I am 44 and employed in a public sector bank with gross salary of Rs 56,000. My wife is a teacher in a government school, earning a net salary of Rs 22,000. We have a son aged 11. My mother is aged 75.

As my wife is posted 500 km away from my posting station, I am staying alone and incurring double establishment expenditure. Due to my other interests, I am thinking of taking voluntary retirement. In case of voluntary retirement I will get a monthly pension of Rs 20,000 and retirement benefits of Rs 30 lakh.

My assets are two residential houses with market value of Rs 90 lakh with loan outstanding of Rs 15 lakh and one residential plot with market value of Rs 20 lakh. I have fixed deposits for Rs 8 lakh and investment of Rs 15 lakh in gold.

My family is living in one house, the other house is let out on a rent of Rs 8,000 a month. The current value of this house is Rs 60 lakh.

As we live in mid-sized city, our monthly expenditure is Rs 25,000, and expected life expectancy is 75 years. After retirement, I will stay in my own house. As education loans are available easily, I prefer to take a loan for my son's higher education.

If I take voluntary retirement, out of my benefits I wish to settle housing loan Rs 10 lakh (currently my EMI is Rs 10,000). However, my wife's EMI of Rs 7,000 on second home loan may continue for another 10 years.
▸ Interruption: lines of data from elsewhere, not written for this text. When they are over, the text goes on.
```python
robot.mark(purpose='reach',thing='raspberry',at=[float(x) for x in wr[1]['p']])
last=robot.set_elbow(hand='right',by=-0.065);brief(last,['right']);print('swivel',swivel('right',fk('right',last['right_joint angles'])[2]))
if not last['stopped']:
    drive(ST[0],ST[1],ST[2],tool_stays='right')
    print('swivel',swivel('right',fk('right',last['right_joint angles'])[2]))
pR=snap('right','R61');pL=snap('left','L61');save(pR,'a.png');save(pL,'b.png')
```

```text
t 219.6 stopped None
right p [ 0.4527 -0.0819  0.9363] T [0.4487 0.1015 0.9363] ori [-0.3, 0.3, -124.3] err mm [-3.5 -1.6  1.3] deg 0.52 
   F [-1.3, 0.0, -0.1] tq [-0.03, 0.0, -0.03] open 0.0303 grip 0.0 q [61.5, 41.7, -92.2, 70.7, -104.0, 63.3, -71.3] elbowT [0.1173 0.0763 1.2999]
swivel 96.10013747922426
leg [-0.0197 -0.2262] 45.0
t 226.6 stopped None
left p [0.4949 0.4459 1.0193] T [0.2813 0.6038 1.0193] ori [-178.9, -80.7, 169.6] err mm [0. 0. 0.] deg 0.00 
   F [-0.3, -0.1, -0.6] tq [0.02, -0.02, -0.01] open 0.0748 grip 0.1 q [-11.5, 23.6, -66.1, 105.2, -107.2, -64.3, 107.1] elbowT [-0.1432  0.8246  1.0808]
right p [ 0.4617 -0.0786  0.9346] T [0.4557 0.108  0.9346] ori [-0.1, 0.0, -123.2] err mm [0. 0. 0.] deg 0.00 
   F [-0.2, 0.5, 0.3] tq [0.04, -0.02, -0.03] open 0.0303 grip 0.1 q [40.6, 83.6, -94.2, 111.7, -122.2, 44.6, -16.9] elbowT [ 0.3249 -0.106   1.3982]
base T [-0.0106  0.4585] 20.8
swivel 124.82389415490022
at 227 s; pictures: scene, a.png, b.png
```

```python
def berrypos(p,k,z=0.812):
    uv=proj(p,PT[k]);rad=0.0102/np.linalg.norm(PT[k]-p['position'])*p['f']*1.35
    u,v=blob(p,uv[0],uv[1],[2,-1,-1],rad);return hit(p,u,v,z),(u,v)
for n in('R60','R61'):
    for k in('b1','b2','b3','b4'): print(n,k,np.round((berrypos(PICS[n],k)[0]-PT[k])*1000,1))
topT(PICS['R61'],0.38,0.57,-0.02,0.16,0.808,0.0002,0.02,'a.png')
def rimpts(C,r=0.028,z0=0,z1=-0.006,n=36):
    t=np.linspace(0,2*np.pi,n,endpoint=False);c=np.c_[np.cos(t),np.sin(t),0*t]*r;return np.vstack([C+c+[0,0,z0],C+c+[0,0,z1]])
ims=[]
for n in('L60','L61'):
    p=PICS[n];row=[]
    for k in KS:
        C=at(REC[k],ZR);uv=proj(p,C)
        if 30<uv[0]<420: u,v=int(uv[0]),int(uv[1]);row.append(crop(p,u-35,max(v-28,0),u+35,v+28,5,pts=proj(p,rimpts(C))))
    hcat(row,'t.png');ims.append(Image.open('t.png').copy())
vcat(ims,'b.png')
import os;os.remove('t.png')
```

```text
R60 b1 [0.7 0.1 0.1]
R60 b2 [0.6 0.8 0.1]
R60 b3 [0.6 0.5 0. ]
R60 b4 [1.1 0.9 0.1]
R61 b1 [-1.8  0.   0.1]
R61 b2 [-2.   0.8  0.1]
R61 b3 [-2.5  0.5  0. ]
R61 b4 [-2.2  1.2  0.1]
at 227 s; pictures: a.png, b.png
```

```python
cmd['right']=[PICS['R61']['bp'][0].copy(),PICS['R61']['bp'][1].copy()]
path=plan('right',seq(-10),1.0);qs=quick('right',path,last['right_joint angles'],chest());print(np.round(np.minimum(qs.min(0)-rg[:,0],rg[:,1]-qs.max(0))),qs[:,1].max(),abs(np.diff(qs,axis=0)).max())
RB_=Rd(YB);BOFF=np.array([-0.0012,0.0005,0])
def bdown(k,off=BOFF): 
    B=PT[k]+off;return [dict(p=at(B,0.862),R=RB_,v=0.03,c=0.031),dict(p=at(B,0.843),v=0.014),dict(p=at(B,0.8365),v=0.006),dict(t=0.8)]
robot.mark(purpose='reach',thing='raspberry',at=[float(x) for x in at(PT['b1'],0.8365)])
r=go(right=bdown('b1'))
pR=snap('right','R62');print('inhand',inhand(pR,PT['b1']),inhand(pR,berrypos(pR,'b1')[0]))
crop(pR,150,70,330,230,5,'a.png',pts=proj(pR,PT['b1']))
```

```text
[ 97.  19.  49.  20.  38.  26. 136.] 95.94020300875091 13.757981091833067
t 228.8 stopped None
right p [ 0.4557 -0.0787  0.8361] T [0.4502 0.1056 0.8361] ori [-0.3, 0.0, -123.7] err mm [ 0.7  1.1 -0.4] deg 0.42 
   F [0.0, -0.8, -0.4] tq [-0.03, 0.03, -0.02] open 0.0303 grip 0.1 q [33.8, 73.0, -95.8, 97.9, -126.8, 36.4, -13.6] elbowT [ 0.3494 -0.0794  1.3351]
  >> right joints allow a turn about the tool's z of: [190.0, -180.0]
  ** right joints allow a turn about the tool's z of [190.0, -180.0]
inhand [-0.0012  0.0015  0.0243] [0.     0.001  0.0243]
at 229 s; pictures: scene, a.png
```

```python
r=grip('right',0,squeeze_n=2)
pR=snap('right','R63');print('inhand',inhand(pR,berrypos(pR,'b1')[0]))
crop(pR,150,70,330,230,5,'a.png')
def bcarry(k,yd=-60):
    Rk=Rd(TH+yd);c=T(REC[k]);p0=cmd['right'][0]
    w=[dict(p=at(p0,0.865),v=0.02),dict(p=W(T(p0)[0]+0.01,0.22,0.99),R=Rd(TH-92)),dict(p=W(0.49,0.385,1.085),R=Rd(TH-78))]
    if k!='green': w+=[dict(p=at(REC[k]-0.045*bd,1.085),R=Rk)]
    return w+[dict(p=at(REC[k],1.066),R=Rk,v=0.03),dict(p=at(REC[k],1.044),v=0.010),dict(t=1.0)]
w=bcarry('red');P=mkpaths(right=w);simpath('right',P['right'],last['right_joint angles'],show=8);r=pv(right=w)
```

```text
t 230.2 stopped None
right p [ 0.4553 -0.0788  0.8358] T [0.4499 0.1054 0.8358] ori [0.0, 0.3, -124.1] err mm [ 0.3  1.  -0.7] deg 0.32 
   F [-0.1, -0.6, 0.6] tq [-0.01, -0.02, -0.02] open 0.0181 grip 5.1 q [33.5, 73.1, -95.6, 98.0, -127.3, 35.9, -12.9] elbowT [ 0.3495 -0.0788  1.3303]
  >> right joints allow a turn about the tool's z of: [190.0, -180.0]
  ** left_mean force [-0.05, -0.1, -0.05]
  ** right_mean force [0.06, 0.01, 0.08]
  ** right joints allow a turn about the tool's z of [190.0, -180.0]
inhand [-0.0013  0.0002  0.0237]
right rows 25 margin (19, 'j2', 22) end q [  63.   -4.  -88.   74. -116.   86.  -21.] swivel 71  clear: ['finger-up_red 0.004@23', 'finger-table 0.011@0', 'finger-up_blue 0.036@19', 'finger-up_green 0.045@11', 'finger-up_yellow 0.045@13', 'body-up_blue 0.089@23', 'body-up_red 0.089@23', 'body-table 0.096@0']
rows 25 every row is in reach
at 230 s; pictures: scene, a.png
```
We don't have any health insurance because our medical expenses are reimbursed. Even on the life front our cover is very minimal.

My queries are:

If I take voluntary retirement , will my pension and my wife's salary be sufficient till our life expectancy.

2. We have not invested in equity and all our investments are in real estate. Is it okay to invest in mutual fund schemes?

3. Is it good to meet my son's educational expenses through a loan?

Sunil Goyal

Solutions: In India not many individuals have social security benefits. With poor retirement corpus, such people struggle for their day-to-day expenses. In your case, as both are employed in pensionable jobs, meeting your monthly needs should not be a difficult task, even if you opt for voluntary retirement, going by your current expenses.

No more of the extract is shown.